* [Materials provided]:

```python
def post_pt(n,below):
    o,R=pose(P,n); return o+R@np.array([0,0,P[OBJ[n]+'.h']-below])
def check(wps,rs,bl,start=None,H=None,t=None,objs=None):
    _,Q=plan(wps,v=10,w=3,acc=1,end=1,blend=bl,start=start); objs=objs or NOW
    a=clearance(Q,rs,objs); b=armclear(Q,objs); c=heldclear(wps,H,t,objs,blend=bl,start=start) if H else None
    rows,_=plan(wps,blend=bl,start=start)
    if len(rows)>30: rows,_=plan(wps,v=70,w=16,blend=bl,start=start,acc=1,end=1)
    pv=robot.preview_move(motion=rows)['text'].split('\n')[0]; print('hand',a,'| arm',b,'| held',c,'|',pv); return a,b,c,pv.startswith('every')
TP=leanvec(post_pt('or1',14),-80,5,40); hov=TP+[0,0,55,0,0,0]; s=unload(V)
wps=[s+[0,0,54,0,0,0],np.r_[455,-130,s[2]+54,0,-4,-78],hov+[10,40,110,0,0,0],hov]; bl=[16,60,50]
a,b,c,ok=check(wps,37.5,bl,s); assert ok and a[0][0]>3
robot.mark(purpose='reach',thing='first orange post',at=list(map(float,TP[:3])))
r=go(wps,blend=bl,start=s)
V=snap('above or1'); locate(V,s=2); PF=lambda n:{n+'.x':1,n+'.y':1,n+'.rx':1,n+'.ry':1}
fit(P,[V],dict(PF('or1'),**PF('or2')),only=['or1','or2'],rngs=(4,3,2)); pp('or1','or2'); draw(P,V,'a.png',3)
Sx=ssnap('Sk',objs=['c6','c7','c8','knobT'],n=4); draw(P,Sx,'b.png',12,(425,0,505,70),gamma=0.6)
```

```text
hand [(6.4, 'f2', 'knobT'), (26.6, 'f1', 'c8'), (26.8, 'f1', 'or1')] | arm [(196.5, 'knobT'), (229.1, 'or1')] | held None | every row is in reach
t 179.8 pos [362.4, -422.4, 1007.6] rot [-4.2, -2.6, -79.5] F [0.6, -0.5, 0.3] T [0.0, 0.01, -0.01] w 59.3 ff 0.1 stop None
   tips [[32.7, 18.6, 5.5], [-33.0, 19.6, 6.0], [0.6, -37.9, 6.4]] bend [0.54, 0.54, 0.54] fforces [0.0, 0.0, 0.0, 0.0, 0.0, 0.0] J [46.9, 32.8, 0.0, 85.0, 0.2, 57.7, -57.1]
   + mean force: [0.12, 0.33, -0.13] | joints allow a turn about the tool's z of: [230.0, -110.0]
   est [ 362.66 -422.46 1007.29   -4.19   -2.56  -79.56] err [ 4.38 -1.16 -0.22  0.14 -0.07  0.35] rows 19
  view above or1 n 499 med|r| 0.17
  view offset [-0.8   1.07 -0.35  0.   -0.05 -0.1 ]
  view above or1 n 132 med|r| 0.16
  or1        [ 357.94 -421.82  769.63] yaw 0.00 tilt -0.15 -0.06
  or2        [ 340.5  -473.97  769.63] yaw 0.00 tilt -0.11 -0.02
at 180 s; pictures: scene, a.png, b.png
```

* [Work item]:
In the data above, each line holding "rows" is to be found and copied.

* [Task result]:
    rows,_=plan(wps,blend=bl,start=start)
    if len(rows)>30: rows,_=plan(wps,v=70,w=16,blend=bl,start=start,acc=1,end=1)
    pv=robot.preview_move(motion=rows)['text'].split('\n')[0]; print('hand',a,'| arm',b,'| held',c,'|',pv); return a,b,c,pv.startswith('every')
   est [ 362.66 -422.46 1007.29   -4.19   -2.56  -79.56] err [ 4.38 -1.16 -0.22  0.14 -0.07  0.35] rows 19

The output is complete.